Oggi è il giorno tanto atteso: il primo appuntamento a tema Alice nel Paese delle Meraviglie. Vorrei andare da Dante per gli ultimi preparativi, ma il negozio è pieno di clienti e Nicoletta e Ortensia non possono sostituirmi, perché stanno preparando i biscotti. Potrei chiedere a Filippo; a volte combina un po’ di pasticci, ma vale la pena tentare. Gli scrivo velocemente un messaggio: «Emergenza, devo andare in libreria, ma il negozio è pieno. Puoi sostituirmi? Ti lascio una sorpresa nel retrobottega per sdebitarmi. Grazie». Passano dieci secondi e sento un BIP BIP: «Arrivo subito». Lo sapevo! Filippo ha davvero un gran cuore. Ora speriamo fili tutto liscio! Chiedo ai miei clienti di pazientare un attimo, scelgo qualche pesca profumata e vado nel retrobottega.
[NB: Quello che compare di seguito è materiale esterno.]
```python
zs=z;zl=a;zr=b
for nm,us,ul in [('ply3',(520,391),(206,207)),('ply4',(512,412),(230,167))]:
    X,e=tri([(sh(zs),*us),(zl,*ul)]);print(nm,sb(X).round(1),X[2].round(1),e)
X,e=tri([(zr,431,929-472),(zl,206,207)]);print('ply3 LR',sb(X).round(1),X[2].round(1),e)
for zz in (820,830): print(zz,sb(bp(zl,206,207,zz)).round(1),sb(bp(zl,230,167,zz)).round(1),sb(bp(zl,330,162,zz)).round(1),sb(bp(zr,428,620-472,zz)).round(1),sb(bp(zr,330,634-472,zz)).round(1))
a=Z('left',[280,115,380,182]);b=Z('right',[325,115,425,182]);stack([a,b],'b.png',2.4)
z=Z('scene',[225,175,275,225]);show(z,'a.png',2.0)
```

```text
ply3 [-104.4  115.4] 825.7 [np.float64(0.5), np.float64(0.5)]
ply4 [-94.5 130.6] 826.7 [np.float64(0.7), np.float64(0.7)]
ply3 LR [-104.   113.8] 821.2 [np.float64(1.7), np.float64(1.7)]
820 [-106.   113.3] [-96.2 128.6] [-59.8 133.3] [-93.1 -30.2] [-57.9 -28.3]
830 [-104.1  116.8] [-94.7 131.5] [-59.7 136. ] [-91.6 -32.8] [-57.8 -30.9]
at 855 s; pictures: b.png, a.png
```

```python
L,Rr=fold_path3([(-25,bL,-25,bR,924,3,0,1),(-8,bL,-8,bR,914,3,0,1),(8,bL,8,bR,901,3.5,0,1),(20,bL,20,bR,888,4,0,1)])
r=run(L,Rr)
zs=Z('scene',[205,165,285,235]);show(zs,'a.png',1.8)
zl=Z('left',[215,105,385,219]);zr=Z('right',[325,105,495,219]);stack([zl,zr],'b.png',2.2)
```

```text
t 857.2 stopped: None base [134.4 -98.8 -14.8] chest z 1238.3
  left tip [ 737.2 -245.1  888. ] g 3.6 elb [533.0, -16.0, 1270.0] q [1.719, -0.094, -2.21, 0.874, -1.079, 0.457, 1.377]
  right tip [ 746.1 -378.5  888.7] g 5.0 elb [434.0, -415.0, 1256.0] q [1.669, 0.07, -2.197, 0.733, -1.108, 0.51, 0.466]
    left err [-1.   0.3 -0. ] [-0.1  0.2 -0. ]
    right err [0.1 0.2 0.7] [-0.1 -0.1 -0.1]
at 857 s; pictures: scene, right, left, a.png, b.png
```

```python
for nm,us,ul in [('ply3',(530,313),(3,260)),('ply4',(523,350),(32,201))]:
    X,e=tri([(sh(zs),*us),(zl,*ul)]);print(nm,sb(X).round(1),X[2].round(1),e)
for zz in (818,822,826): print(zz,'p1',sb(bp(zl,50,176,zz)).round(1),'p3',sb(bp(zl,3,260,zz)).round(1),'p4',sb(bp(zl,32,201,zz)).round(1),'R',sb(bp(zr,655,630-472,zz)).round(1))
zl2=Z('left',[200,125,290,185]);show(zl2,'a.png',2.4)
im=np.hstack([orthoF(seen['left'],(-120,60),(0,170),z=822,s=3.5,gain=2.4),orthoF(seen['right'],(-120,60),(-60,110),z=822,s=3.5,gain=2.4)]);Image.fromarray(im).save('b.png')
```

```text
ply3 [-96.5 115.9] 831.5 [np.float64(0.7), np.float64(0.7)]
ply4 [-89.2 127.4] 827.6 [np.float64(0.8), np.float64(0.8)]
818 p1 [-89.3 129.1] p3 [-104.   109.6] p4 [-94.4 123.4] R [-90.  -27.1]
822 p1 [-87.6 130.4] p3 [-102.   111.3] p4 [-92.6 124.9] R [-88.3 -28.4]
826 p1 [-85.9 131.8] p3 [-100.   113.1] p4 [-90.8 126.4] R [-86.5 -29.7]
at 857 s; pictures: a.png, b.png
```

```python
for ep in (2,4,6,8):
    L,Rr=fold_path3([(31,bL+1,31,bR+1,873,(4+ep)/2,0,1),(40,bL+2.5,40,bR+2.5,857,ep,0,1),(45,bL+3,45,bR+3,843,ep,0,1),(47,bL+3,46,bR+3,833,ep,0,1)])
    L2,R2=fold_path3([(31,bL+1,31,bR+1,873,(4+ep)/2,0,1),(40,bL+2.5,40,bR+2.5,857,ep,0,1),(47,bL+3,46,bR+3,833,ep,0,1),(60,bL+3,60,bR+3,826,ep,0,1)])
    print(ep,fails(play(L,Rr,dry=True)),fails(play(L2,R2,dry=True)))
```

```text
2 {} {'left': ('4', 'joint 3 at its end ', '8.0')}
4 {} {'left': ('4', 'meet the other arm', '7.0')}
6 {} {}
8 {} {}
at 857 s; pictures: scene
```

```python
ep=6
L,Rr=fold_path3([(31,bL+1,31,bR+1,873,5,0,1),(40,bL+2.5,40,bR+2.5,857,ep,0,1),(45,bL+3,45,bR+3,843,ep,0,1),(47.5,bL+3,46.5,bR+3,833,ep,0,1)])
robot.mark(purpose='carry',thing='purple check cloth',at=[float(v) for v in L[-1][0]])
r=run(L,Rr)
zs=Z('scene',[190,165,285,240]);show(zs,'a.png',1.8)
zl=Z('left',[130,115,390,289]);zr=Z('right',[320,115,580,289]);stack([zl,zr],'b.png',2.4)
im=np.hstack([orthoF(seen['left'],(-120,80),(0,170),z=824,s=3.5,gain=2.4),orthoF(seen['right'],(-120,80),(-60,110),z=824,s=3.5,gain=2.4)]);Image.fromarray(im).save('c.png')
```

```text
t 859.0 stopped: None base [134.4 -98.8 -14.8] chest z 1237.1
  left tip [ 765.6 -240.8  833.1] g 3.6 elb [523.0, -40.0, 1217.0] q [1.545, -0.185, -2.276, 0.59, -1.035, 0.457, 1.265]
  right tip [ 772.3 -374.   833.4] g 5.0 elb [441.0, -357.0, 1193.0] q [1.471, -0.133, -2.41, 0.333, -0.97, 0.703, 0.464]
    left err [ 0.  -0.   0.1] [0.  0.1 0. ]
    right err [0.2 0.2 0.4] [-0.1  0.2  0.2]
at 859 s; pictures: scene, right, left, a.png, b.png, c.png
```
Prendo latte e zucchero e mi attrezzo con coltello e tagliere per preparare i pezzi di frutta. Metto tutto nel frullatore e in men che non si dica il frullato preferito di Filippo è pronto. Lo verso in un bel bicchiere, aggiungo una fogliolina di menta e lo metto in frigorifero. Per essere sicura che lo veda, gli lascio un biglietto sul banco: “APRI E GUSTA”.
Torno in negozio e il mio amico è già lì: è stato un fulmine! Prendo la mia grande borsa e lo saluto di corsa: «Grazie Filippo, tornerò più in fretta che posso. Ricordati di andare nel retrobottega!».
«Non ti preoccupare, Fiorella, andrà tutto bene», mi rassicura lui, assalito dalle richieste dei clienti.
Sto saltellando appena fuori dal mio negozio come Alice, quando incontro Nicoletta che esce dalla casa della torretta.
«Nico, avete già finito di preparare la merenda?»
«Quasi, ma devi vedere come sta venendo carina!», mi risponde lei tutta soddisfatta, poi aggiunge: «Mi ero offerta di portarla in libreria, perché Ortensia e Isacco non possono, ma si è fatto tardi e devo correre a prendere Anna dall’altra parte della città».
«Vai pure da Anna e di’ a Ortensia di lasciare tutto nel mio negozio. Più tardi mi farò aiutare da Filippo. A dopo!»
Saluto la mia amica e riprendo la strada sempre più saltellante, sta andando tutto a gonfie vele! Eccomi alla libreria. Scampanellio. Entro.
«Ciao Dante, sono venuta per allestire il circolo».
«Ciao Fiorella, fai pure come se fossi a casa tua», mi risponde bonariamente. Appoggio sul bancone la mia borsa, la apro e tiro fuori: una bella tovaglia di pizzo, tovagliolini a fiori, un servizio di piattini e tazze un po’ inglesi, un orologio da tavolo, delle candele e un bel mazzo di rose bianche e rosse.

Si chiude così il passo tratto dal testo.